Bouger, courir, mais aussi me ressentir à l’intérieur de ce corps que je suis et où nulle part ailleurs, je ne saurais être.

Être là au mieux que je peux, dans cet espace de temps qui m’appartient et m’appartiendra toujours. Parce que j’ai eu la chance de venir au monde et que je suis là pour l’éternité, épinglée dans le ruban du temps. Tout ce qui me sera accordé d’existence restera à jamais comme une minuscule étendue bien bornée, dans l’étendue des siècles. Ma vie à perpétuité, dans un éternel présent, épinglée quelque part dans le ruban infini du temps qui passe.

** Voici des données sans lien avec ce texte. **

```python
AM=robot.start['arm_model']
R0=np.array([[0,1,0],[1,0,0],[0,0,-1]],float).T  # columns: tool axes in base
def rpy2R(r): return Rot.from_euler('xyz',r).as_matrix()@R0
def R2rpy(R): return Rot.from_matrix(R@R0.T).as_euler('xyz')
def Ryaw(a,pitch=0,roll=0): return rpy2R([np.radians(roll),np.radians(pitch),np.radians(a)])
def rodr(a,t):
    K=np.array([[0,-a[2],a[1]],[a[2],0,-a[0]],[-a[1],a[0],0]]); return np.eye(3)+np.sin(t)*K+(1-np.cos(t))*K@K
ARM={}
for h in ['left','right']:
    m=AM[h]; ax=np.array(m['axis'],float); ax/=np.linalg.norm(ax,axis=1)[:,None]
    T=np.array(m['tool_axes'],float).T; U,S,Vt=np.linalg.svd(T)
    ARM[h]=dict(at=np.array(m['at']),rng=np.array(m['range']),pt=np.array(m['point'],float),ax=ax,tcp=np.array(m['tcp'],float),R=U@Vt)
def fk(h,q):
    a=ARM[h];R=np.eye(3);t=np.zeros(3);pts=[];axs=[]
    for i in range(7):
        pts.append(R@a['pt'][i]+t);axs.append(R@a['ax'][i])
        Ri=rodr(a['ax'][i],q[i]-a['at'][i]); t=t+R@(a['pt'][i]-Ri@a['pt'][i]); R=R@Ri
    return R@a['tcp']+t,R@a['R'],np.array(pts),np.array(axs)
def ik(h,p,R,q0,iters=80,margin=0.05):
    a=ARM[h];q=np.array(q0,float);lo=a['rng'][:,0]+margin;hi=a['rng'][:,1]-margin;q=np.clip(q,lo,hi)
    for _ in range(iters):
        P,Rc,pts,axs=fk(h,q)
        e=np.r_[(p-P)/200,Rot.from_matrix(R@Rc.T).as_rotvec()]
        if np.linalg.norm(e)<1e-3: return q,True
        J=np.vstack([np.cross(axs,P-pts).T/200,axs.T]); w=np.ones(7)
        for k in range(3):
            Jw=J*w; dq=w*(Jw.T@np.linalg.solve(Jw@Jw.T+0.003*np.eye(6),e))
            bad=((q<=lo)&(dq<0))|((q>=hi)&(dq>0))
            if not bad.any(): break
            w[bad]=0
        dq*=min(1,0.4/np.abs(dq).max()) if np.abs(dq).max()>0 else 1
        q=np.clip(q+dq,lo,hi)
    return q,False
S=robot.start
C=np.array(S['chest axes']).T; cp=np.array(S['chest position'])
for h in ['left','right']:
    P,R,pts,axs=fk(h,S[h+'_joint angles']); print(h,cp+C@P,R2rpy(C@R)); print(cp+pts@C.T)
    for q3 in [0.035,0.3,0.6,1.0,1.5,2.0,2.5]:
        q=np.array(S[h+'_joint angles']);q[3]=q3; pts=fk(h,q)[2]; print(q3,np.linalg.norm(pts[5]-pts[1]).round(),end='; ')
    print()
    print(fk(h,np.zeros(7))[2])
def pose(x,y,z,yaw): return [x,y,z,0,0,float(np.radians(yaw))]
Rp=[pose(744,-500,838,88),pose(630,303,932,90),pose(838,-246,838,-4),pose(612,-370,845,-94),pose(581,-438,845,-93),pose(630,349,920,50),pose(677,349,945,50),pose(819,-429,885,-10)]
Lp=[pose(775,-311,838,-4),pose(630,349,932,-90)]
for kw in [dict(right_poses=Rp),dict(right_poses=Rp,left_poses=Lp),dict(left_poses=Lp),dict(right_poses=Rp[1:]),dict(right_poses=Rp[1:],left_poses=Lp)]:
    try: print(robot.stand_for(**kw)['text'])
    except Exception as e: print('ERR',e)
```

Ruban illusoire, et pourtant…

Rien ne pourra m’effacer. Rien. Voilà mon éternité. Parce que je suis venue au monde, un jour.

Parce que j’ai eu cet honneur de naître.

Les images sont là, éparpillées, comme des feuilles tombées du haut de l’arbre. En désordre. Histoire en feuilles éparses.

L’image est là. La première qui lui viendra. Qui remontera jusqu’à elle.

C’est l’image d’une petite fille, six ans pas plus,  joyeuse, malicieuse, concentré d’énergie échappé dans un jardin plein de soleil, une petite fille qui retire ses chaussures, va les jeter dans les buissons et pieds nus, en courant, revient vers le banc où est assise sa grand-mère et les deux amies de sa grand-mère. C’est l’image d’une grand-mère et de ses deux amies qui vont chercher de tous côtés dans le jardin les chaussures de la petite fille, qui elle, les suit en riant gaiement. C’est l’image d’avant la brisure. »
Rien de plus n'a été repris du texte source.